Die griechische Regierung muss, so fordert das der Leiter der deutschen SPD-nahen Stiftung in Athen, die soziale Frage konsequenter angehen.
"Es gibt keine Sozialhilfe in Griechenland, es gibt kein Arbeitslosengeld in Griechenland, das heißt, es sind vor allem Arbeitslose, Langzeitarbeitslose, die davon betroffen sind, Familien. Das heißt, wir haben auch ein großes Problem im Bereich der Kinderarmut. Und da ist aus meiner Sicht ein Manko seitens dieser linken griechischen Regierung, die es noch nicht geschafft hat, ein flächendeckendes System einzuführen, mit dem diese Familien unterstützt werden."

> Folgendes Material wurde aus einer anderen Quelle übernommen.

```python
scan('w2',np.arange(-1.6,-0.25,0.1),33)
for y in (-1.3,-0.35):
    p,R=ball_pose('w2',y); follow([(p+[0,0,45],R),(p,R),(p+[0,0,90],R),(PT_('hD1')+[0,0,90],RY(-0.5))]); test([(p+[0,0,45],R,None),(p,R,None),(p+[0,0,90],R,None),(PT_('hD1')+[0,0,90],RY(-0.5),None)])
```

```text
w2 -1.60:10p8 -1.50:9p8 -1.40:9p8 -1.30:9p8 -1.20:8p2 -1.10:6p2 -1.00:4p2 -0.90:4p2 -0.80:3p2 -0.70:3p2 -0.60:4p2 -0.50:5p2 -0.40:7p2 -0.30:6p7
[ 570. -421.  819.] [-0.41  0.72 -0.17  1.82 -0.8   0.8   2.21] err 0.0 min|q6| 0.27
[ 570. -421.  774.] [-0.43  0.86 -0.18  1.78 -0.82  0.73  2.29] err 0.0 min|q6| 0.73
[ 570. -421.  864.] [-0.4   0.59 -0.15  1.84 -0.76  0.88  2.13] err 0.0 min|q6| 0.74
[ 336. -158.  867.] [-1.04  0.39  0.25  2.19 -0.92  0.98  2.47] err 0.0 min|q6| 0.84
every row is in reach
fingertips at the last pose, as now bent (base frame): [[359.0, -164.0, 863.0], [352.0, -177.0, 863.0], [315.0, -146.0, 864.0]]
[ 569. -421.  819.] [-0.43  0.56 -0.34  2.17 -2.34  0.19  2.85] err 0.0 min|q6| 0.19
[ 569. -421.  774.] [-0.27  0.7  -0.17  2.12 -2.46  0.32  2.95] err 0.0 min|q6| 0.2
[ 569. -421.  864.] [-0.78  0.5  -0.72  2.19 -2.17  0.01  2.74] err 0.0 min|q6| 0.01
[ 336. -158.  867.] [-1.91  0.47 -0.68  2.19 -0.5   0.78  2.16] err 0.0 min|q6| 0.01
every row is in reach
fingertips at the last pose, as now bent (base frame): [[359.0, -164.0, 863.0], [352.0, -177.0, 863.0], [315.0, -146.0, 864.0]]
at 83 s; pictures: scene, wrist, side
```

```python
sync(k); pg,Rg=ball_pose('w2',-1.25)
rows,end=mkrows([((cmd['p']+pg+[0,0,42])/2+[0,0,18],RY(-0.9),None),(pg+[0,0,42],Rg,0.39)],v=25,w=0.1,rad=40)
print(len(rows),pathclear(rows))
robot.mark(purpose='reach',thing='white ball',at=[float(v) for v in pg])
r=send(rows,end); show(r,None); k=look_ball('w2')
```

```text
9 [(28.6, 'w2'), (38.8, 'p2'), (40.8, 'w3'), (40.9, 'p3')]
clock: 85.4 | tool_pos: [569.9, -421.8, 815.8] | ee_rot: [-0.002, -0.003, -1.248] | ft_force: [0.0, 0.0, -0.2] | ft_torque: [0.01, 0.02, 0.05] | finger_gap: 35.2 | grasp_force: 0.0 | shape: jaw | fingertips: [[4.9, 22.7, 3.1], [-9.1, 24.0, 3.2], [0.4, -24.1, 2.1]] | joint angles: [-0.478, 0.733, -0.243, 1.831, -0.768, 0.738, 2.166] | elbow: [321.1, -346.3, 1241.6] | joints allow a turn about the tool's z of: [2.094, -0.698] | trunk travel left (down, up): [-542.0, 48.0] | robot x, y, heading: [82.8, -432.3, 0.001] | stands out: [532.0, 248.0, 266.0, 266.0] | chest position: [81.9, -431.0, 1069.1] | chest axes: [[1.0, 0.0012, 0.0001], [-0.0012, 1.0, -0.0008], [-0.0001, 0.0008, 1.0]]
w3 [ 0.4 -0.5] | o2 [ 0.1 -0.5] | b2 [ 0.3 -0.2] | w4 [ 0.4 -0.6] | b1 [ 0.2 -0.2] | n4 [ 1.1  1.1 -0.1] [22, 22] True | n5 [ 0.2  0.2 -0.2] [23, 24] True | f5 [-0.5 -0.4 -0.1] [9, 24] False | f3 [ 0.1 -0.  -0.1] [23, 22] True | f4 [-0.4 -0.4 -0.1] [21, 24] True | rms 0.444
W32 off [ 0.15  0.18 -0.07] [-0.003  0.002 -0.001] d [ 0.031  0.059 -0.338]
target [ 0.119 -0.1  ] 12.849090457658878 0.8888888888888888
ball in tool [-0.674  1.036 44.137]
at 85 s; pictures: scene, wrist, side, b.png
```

Das Geld, das ein besseres Sozialsystem für Griechenland kosten würde, meint Katsioulis auf der anderen Seite, ist immer noch in alten Strukturen begraben, die stärker reformiert werden müssten. Und Geld kann auch aus den Bereichen kommen, wo Griechenlands Wirtschaft wächst: im Tourismus und im Transportwesen.
"Der Logistikknotenpunkt, sprich die Schnittstelle, die Griechenland mit seinen Häfen in einer geografisch idealen Position bieten kann, die kann man stärker ausbauen und das geschieht auch schon, zum Beispiel im Hafen von Piräus. Das kann man aber am Hafen von Thessaloniki, der der Zugang zum gesamten Balkan ist, noch stärker ausbauen.
Doch auch Hoffnung also, dass Griechenland trotz Schuldenberg und schwerer wirtschaftlicher Sorgen die wichtigen Stellschrauben für eine bessere Zukunft noch findet.